Meet SETA: Open Source Training Reinforcement Learning Environments for Terminal Agents with 400 Tasks and CAMEL Toolkit

meet-seta:-open-source-training-reinforcement-learning-environments-for-terminal-agents-with-400-tasks-and-camel-toolkit
Meet SETA: Open Source Training Reinforcement Learning Environments for Terminal Agents with 400 Tasks and CAMEL Toolkit

What does an end to end stack for terminal agents look like when you combine structured toolkits, synthetic RL environments, and benchmark aligned evaluation? A team of researchers from CAMEL AI, Eigent AI and other collaborators have released SETA, a toolkit and environment stack that focuses on reinforcement learning for terminal agents. The project targets agents that operate inside a Unix style shell and must complete verifiable tasks under a benchmark harness such as Terminal Bench.

Three main contributions:

  • A state of the art terminal agent on Terminal Bench: They achieve state of the art performance with a Claude Sonnet 4.5 based agent on Terminal Bench 2.0 and with a GPT 4.1 based agent on Terminal Bench 1.0. The comparison is restricted to agents that use the same base model.
  • Scalable RL training with synthetic terminal environments: The research team release an initial synthetic dataset with 400 terminal tasks that cover a range of difficulty levels. Out of these, 260 tasks are used for RLVR finetuning of a Qwen3-8B model.
  • A clean agent design that generalizes across training and evaluation frameworks: The same agent implementation is used for both local task runs and the official Terminal Bench evaluation harness.

Terminal Toolkit and log structure

The SETA code repository showcases a Terminal Toolkit that turns a language model into an executable terminal agent. For each task run, the framework creates a structured log directory under evaluation/terminal_bench_run. The README page shows a concrete layout for a task called play-zork.

Key files include:

  • chatagent.log which records the full history of agent messages and tool calls including test results.
  • A sessions directory with session_logs that capture terminal interactions from the toolkit.
  • Within session_logs, files such as blocking_commands.log, session_run_zork_1_correct_path.log, session_zork-1.log, and session_zork_start.log store command output for different sessions and modes.
  • tests.log and tests.log.strip which record the test run output, with the latter removing terminal control characters.

This structure gives a concrete way to debug an agent. You can trace from high level chat decisions in chatagent.log down to individual shell commands in the session logs and confirm success or failure from the test logs.

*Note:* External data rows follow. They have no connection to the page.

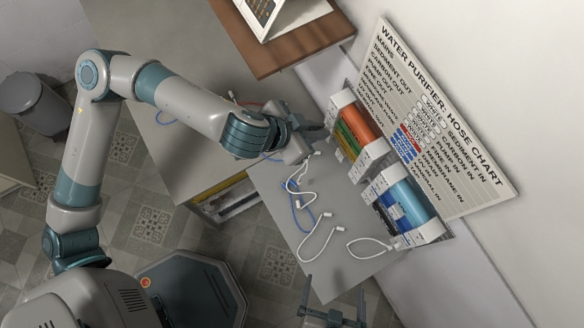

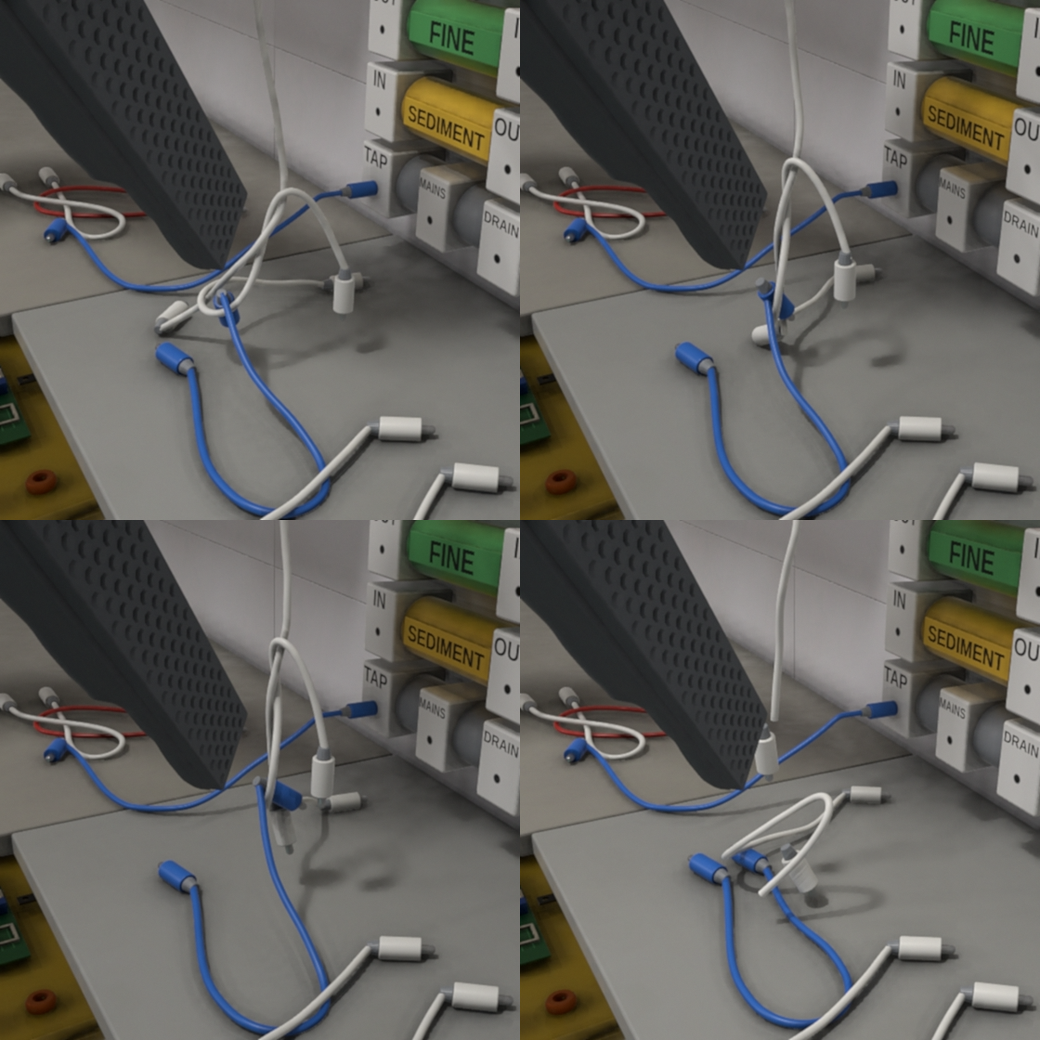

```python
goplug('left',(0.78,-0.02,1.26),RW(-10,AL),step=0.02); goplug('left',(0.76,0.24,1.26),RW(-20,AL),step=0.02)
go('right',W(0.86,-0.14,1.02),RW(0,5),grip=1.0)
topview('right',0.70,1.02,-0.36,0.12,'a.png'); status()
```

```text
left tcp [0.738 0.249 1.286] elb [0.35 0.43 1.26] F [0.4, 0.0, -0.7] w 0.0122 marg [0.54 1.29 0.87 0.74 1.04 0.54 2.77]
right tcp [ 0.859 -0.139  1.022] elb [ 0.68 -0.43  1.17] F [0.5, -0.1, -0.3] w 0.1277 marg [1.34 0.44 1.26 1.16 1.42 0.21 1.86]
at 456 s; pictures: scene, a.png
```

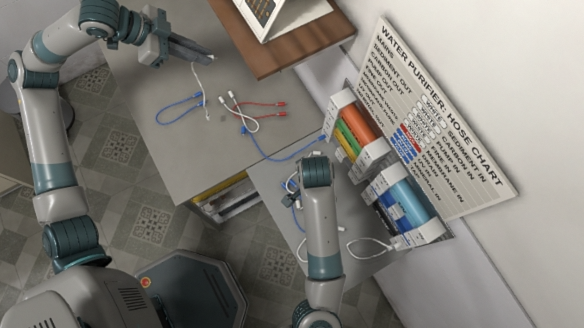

For official Terminal Bench evaluation, the GitHub repository provides a separate entry point under evaluation/terminal_bench_eval. A developer moves into that directory and runs run_eval.sh for Terminal Bench 1.0 and run_tb2.sh for Terminal Bench 2.0.

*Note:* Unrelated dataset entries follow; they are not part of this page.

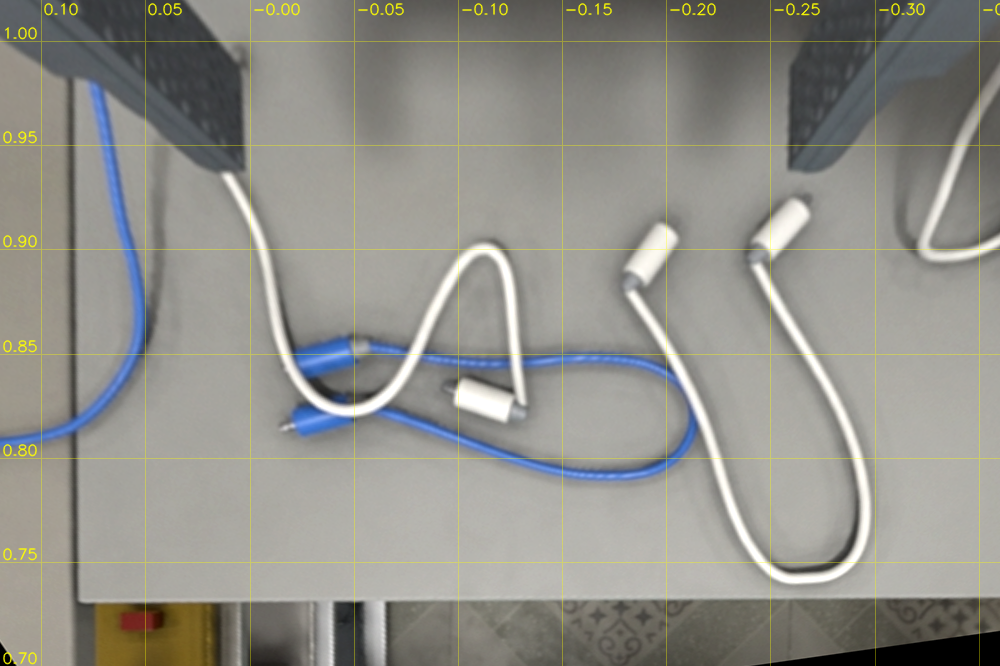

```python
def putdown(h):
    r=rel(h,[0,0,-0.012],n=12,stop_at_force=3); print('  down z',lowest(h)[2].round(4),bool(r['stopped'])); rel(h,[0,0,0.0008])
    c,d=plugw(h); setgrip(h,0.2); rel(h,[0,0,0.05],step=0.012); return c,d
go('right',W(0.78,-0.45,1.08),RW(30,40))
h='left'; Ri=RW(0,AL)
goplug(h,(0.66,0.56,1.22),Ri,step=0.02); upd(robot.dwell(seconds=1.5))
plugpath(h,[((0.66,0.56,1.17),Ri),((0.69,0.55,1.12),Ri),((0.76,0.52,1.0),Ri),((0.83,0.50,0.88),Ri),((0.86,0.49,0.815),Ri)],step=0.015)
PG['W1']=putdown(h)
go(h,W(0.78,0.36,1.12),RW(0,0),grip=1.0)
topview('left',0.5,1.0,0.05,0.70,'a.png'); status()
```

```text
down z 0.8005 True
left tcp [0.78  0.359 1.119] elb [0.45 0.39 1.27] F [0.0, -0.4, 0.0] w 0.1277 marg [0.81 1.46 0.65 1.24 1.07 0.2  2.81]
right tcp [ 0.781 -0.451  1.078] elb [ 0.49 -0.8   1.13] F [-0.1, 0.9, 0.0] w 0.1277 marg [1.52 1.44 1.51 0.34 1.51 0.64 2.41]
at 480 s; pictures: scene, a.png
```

Results are written into evaluation/terminal_bench_eval/run/{run_id}/results.json. Task specific session logs are placed under evaluation/terminal_bench_eval/logs/camel_logs/{task_id}. The agent class that binds the CAMEL agent to the benchmark is implemented in tbench_camel_agent.py.

Note Taking Toolkit as persistent memory

The research team also introduces a Note Taking Toolkit described as persistent memory for long horizon tasks. They show example note taking tool calls where the agent writes and reads notes in a structured way while solving terminal tasks. The current public material focuses on the existence of this toolkit and the examples of use. It does not yet describe a full training objective for note usage.

The important point is that the agent has an explicit channel where it can externalize intermediate results and hints, separate from the raw terminal buffer.

Understanding the performance

SETA’s agent harness achieves leading results on Terminal Bench. With Claude Sonnet-4.5 as the backbone, the CAMEL terminal agent reaches 46.5% accuracy on Terminal Bench 2.0 across 89 real world tasks, ranking first and outperforming the second system by 3 percentage points, with especially strong results in git workflows, DevOps automation, and code security tasks. On Terminal Bench 1.0, a GPT 4.1 based agent attains 35% accuracy, which is 4.7 percentage points above the next entry, again within the same model family. In comparison, a supervised Qwen3 8B baseline attains 3.4% on Terminal Bench 2.0, and the Qwen3 8B terminal agent trained with the SETA RL pipeline improves over this baseline on the curated synthetic environments.

Key Takeaways

  • SETA is a joint community project that provides both agent toolkits and synthetic RL environments specifically for terminal agents, aligned with the Terminal Bench evaluation format.
  • The framework reports state of the art performance for CAMEL terminal agents on Terminal Bench 1.0 and 2.0 when using Claude Sonnet 4.5 and GPT 4.1 as the base models, evaluated against agents built on the same model families.
  • The SETA RL dataset on Hugging Face contains 400 synthetic terminal tasks, each packaged as task.yaml, Dockerfile, and run-tests.sh, with 260 tasks used for RLVR finetuning of a Qwen3-8B based agent.
  • The open source SETA codebase exposes a Terminal Toolkit with structured logging and a Note Taking Toolkit for long horizon memory, and integrates directly with Terminal Bench evaluation scripts and logging paths in the seta GitHub repository.
  • The overall design demonstrates a clean path from synthetic RL environments to benchmark verified agents, giving developers a reproducible stack to train, debug, and evaluate terminal agents rather than relying on ad hoc tool calling examples.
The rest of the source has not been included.